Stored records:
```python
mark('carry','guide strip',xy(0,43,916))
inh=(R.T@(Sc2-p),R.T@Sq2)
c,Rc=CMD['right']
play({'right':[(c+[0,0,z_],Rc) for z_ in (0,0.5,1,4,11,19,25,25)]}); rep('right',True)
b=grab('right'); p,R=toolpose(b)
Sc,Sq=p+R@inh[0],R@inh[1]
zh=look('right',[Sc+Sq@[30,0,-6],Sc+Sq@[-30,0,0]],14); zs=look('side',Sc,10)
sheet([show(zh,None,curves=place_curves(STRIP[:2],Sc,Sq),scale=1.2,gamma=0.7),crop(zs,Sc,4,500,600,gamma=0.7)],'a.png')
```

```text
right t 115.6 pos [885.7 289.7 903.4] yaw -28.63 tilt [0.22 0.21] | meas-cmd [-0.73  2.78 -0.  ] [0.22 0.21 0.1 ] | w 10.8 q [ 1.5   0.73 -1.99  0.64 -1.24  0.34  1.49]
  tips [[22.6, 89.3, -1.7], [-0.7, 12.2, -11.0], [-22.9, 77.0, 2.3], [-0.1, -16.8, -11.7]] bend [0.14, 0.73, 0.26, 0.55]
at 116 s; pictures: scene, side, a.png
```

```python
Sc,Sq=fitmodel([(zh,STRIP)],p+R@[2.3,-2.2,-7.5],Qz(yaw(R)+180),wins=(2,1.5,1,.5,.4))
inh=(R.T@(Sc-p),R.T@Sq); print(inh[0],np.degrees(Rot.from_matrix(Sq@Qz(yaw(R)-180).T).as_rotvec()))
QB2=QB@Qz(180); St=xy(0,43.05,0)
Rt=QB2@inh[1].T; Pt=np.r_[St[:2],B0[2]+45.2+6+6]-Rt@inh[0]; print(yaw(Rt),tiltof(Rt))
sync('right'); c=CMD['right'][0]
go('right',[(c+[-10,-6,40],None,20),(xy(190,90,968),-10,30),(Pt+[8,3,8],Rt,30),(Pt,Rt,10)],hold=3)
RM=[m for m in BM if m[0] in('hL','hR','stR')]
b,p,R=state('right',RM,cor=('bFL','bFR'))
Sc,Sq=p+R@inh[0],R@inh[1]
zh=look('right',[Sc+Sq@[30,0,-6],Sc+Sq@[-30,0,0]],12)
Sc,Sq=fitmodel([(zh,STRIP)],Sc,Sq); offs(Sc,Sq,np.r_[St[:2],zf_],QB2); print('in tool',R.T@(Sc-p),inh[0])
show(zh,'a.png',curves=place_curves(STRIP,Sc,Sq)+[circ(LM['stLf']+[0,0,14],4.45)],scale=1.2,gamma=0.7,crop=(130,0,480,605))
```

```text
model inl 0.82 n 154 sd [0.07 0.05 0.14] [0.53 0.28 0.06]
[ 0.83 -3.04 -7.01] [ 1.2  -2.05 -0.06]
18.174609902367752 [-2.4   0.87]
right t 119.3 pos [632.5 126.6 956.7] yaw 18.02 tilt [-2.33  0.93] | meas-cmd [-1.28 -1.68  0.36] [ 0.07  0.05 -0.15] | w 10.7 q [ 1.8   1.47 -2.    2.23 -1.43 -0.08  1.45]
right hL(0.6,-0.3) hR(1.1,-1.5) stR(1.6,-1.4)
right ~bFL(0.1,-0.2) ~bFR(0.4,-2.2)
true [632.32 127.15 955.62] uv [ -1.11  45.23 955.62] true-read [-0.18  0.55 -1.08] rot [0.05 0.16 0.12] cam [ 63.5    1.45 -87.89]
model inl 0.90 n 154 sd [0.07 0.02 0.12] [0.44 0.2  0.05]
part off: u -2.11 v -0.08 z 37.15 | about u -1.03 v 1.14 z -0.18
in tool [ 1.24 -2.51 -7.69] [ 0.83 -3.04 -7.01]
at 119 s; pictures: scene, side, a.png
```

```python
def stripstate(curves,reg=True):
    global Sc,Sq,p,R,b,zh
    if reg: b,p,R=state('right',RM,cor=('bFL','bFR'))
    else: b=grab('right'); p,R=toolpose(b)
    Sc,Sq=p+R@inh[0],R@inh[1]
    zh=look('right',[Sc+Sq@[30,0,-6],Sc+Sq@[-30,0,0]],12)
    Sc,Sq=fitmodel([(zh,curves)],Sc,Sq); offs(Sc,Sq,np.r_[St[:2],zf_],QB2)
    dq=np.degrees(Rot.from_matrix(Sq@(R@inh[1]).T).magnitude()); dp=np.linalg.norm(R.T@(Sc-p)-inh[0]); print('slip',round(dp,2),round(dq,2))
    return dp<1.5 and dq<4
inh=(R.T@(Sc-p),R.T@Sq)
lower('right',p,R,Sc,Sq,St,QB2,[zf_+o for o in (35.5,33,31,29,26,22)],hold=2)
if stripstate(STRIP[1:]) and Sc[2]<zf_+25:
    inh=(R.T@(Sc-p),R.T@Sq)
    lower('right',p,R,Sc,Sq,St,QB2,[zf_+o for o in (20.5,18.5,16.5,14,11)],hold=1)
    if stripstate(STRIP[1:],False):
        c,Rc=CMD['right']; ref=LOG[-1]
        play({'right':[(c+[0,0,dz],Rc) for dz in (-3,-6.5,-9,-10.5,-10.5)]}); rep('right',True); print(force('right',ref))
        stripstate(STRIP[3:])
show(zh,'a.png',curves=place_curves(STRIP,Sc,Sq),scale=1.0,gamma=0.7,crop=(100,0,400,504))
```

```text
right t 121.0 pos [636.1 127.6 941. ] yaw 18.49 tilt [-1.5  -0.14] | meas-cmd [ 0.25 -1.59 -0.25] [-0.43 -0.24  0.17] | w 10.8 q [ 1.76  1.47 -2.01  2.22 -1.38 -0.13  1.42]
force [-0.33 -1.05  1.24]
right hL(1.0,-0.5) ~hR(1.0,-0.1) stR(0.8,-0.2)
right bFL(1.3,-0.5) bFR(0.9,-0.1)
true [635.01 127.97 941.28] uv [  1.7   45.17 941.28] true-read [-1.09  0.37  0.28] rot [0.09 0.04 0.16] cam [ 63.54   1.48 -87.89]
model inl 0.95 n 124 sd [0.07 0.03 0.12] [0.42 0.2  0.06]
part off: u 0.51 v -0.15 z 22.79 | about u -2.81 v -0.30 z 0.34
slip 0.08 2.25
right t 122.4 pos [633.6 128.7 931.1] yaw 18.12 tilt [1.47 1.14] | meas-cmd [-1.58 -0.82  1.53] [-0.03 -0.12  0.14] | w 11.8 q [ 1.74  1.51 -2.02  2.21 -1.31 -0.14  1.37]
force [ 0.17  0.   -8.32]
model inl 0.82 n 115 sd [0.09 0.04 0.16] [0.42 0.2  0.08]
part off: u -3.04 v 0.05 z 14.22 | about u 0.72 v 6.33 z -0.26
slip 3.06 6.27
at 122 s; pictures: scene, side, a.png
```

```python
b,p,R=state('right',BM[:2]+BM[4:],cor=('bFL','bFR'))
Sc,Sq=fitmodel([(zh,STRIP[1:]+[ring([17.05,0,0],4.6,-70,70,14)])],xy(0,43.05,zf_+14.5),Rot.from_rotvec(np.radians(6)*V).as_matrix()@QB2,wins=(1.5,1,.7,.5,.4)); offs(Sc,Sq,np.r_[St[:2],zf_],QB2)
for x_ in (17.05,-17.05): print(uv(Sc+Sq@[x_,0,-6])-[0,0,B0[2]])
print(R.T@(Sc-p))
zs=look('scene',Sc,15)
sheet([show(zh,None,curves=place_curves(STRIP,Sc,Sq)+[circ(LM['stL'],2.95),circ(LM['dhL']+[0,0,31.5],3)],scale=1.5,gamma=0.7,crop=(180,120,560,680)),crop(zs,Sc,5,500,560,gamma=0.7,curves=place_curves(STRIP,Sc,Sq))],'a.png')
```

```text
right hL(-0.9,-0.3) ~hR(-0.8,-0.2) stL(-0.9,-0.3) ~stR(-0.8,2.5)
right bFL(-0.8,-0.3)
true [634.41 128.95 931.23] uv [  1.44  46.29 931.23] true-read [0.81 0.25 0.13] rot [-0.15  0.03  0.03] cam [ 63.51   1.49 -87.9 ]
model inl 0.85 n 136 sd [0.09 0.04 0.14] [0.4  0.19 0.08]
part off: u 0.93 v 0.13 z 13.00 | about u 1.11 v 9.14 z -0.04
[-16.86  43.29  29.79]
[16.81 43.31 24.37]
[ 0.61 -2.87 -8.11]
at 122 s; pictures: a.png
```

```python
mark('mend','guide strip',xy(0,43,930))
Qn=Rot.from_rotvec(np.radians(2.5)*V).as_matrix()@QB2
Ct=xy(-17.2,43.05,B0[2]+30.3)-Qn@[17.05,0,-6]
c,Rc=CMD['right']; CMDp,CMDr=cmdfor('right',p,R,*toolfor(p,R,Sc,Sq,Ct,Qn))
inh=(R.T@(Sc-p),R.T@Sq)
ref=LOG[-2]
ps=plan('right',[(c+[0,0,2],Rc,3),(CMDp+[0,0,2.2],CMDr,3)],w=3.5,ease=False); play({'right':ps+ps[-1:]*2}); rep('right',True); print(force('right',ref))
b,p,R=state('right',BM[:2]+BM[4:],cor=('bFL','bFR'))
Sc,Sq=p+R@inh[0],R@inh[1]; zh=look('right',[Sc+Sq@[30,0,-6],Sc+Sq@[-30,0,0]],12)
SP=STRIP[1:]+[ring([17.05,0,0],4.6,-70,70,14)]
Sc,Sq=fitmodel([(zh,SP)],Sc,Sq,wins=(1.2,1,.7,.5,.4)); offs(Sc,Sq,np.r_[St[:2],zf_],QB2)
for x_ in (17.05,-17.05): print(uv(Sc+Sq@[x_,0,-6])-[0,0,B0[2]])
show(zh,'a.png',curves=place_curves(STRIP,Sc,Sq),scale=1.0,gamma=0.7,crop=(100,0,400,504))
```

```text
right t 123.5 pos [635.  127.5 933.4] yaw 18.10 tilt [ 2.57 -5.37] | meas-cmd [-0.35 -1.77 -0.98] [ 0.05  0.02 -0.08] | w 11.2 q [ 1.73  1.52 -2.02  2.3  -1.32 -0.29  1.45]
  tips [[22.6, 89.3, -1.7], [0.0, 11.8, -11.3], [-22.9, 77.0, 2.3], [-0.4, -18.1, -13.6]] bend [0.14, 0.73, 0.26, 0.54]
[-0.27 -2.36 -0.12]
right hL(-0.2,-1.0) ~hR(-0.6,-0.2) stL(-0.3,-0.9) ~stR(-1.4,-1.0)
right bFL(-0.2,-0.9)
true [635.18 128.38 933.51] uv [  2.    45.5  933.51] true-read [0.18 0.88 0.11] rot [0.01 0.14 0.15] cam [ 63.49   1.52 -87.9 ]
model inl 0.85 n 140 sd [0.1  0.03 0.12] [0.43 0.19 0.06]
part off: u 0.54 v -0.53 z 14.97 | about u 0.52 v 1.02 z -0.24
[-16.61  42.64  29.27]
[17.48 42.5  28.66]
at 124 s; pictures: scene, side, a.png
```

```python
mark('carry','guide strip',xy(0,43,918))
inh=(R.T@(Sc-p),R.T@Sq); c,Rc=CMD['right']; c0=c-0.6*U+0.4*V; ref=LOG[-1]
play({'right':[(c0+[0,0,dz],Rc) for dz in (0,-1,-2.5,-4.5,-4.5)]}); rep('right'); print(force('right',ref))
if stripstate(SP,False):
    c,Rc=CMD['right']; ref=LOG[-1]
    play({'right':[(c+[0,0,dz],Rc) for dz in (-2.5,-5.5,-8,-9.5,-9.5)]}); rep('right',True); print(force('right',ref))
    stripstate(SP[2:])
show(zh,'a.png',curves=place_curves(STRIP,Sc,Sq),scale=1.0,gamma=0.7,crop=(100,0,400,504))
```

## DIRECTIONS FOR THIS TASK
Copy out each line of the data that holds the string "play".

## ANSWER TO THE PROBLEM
play({'right':[(c+[0,0,z_],Rc) for z_ in (0,0.5,1,4,11,19,25,25)]}); rep('right',True)
        play({'right':[(c+[0,0,dz],Rc) for dz in (-3,-6.5,-9,-10.5,-10.5)]}); rep('right',True); print(force('right',ref))
ps=plan('right',[(c+[0,0,2],Rc,3),(CMDp+[0,0,2.2],CMDr,3)],w=3.5,ease=False); play({'right':ps+ps[-1:]*2}); rep('right',True); print(force('right',ref))
play({'right':[(c0+[0,0,dz],Rc) for dz in (0,-1,-2.5,-4.5,-4.5)]}); rep('right'); print(force('right',ref))
    play({'right':[(c+[0,0,dz],Rc) for dz in (-2.5,-5.5,-8,-9.5,-9.5)]}); rep('right',True); print(force('right',ref))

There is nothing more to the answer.